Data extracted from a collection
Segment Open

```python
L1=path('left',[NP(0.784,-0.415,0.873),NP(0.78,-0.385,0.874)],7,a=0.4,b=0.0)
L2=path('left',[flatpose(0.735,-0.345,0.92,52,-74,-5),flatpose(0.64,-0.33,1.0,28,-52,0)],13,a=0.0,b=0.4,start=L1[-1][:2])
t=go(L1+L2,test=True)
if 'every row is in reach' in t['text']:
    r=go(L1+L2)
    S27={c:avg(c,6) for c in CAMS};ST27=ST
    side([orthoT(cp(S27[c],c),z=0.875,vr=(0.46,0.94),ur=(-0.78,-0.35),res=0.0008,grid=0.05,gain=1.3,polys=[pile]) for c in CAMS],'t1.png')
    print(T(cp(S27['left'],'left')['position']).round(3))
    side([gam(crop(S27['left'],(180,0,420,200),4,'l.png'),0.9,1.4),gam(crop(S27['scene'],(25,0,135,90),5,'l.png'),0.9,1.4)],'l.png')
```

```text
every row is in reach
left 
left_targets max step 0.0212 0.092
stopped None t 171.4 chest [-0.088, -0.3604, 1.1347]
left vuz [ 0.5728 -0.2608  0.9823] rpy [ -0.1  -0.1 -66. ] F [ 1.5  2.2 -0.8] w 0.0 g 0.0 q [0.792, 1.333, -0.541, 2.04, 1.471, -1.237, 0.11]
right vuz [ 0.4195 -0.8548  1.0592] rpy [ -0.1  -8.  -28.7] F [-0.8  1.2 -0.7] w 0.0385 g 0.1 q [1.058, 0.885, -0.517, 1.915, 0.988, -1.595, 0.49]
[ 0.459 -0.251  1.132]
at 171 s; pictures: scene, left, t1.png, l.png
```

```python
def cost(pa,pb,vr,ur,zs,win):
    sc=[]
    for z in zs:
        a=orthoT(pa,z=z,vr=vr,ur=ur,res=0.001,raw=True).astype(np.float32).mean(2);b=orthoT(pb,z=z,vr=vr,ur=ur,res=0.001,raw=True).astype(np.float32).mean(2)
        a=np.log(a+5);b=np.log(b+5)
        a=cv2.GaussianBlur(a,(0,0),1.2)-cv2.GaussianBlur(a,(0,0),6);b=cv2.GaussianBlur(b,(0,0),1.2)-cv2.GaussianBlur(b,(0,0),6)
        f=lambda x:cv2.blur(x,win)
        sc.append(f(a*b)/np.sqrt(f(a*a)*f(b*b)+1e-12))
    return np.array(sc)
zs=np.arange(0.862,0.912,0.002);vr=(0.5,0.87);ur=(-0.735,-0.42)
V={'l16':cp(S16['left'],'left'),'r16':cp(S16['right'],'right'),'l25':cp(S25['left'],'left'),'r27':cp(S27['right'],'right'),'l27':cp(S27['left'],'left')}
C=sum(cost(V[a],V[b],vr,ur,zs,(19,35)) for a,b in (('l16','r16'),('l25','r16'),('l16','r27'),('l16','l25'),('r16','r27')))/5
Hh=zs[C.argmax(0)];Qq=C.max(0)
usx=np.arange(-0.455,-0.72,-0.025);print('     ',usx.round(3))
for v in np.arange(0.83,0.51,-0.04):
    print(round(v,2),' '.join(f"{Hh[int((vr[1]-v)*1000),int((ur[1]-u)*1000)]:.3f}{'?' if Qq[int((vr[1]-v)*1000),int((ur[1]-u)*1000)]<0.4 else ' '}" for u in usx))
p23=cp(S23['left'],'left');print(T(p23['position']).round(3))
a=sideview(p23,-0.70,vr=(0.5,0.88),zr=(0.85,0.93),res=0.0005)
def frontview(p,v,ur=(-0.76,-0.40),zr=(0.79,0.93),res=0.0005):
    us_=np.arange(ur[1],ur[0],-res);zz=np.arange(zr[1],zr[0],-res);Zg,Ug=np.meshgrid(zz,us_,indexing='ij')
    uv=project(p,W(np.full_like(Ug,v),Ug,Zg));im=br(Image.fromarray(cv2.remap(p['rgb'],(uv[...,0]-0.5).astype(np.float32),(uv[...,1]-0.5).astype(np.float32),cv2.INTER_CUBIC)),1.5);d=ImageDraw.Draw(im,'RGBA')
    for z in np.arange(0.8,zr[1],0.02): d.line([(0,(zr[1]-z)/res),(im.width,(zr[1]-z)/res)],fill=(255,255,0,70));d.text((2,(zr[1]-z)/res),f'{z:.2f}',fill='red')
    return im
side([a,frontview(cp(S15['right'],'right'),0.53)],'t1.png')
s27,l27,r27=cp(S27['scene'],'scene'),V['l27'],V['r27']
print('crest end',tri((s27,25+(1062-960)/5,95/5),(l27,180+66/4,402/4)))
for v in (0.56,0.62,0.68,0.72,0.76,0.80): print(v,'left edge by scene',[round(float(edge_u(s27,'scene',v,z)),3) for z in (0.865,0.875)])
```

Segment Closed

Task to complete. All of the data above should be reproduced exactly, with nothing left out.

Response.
```python
L1=path('left',[NP(0.784,-0.415,0.873),NP(0.78,-0.385,0.874)],7,a=0.4,b=0.0)
L2=path('left',[flatpose(0.735,-0.345,0.92,52,-74,-5),flatpose(0.64,-0.33,1.0,28,-52,0)],13,a=0.0,b=0.4,start=L1[-1][:2])
t=go(L1+L2,test=True)
if 'every row is in reach' in t['text']:
    r=go(L1+L2)
    S27={c:avg(c,6) for c in CAMS};ST27=ST
    side([orthoT(cp(S27[c],c),z=0.875,vr=(0.46,0.94),ur=(-0.78,-0.35),res=0.0008,grid=0.05,gain=1.3,polys=[pile]) for c in CAMS],'t1.png')
    print(T(cp(S27['left'],'left')['position']).round(3))
    side([gam(crop(S27['left'],(180,0,420,200),4,'l.png'),0.9,1.4),gam(crop(S27['scene'],(25,0,135,90),5,'l.png'),0.9,1.4)],'l.png')
```

```text
every row is in reach
left 
left_targets max step 0.0212 0.092
stopped None t 171.4 chest [-0.088, -0.3604, 1.1347]
left vuz [ 0.5728 -0.2608  0.9823] rpy [ -0.1  -0.1 -66. ] F [ 1.5  2.2 -0.8] w 0.0 g 0.0 q [0.792, 1.333, -0.541, 2.04, 1.471, -1.237, 0.11]
right vuz [ 0.4195 -0.8548  1.0592] rpy [ -0.1  -8.  -28.7] F [-0.8  1.2 -0.7] w 0.0385 g 0.1 q [1.058, 0.885, -0.517, 1.915, 0.988, -1.595, 0.49]
[ 0.459 -0.251  1.132]
at 171 s; pictures: scene, left, t1.png, l.png
```

```python
def cost(pa,pb,vr,ur,zs,win):
    sc=[]
    for z in zs:
        a=orthoT(pa,z=z,vr=vr,ur=ur,res=0.001,raw=True).astype(np.float32).mean(2);b=orthoT(pb,z=z,vr=vr,ur=ur,res=0.001,raw=True).astype(np.float32).mean(2)
        a=np.log(a+5);b=np.log(b+5)
        a=cv2.GaussianBlur(a,(0,0),1.2)-cv2.GaussianBlur(a,(0,0),6);b=cv2.GaussianBlur(b,(0,0),1.2)-cv2.GaussianBlur(b,(0,0),6)
        f=lambda x:cv2.blur(x,win)
        sc.append(f(a*b)/np.sqrt(f(a*a)*f(b*b)+1e-12))
    return np.array(sc)
zs=np.arange(0.862,0.912,0.002);vr=(0.5,0.87);ur=(-0.735,-0.42)
V={'l16':cp(S16['left'],'left'),'r16':cp(S16['right'],'right'),'l25':cp(S25['left'],'left'),'r27':cp(S27['right'],'right'),'l27':cp(S27['left'],'left')}
C=sum(cost(V[a],V[b],vr,ur,zs,(19,35)) for a,b in (('l16','r16'),('l25','r16'),('l16','r27'),('l16','l25'),('r16','r27')))/5
Hh=zs[C.argmax(0)];Qq=C.max(0)
usx=np.arange(-0.455,-0.72,-0.025);print('     ',usx.round(3))
for v in np.arange(0.83,0.51,-0.04):
    print(round(v,2),' '.join(f"{Hh[int((vr[1]-v)*1000),int((ur[1]-u)*1000)]:.3f}{'?' if Qq[int((vr[1]-v)*1000),int((ur[1]-u)*1000)]<0.4 else ' '}" for u in usx))
p23=cp(S23['left'],'left');print(T(p23['position']).round(3))
a=sideview(p23,-0.70,vr=(0.5,0.88),zr=(0.85,0.93),res=0.0005)
def frontview(p,v,ur=(-0.76,-0.40),zr=(0.79,0.93),res=0.0005):
    us_=np.arange(ur[1],ur[0],-res);zz=np.arange(zr[1],zr[0],-res);Zg,Ug=np.meshgrid(zz,us_,indexing='ij')
    uv=project(p,W(np.full_like(Ug,v),Ug,Zg));im=br(Image.fromarray(cv2.remap(p['rgb'],(uv[...,0]-0.5).astype(np.float32),(uv[...,1]-0.5).astype(np.float32),cv2.INTER_CUBIC)),1.5);d=ImageDraw.Draw(im,'RGBA')
    for z in np.arange(0.8,zr[1],0.02): d.line([(0,(zr[1]-z)/res),(im.width,(zr[1]-z)/res)],fill=(255,255,0,70));d.text((2,(zr[1]-z)/res),f'{z:.2f}',fill='red')
    return im
side([a,frontview(cp(S15['right'],'right'),0.53)],'t1.png')
s27,l27,r27=cp(S27['scene'],'scene'),V['l27'],V['r27']
print('crest end',tri((s27,25+(1062-960)/5,95/5),(l27,180+66/4,402/4)))
for v in (0.56,0.62,0.68,0.72,0.76,0.80): print(v,'left edge by scene',[round(float(edge_u(s27,'scene',v,z)),3) for z in (0.865,0.875)])
```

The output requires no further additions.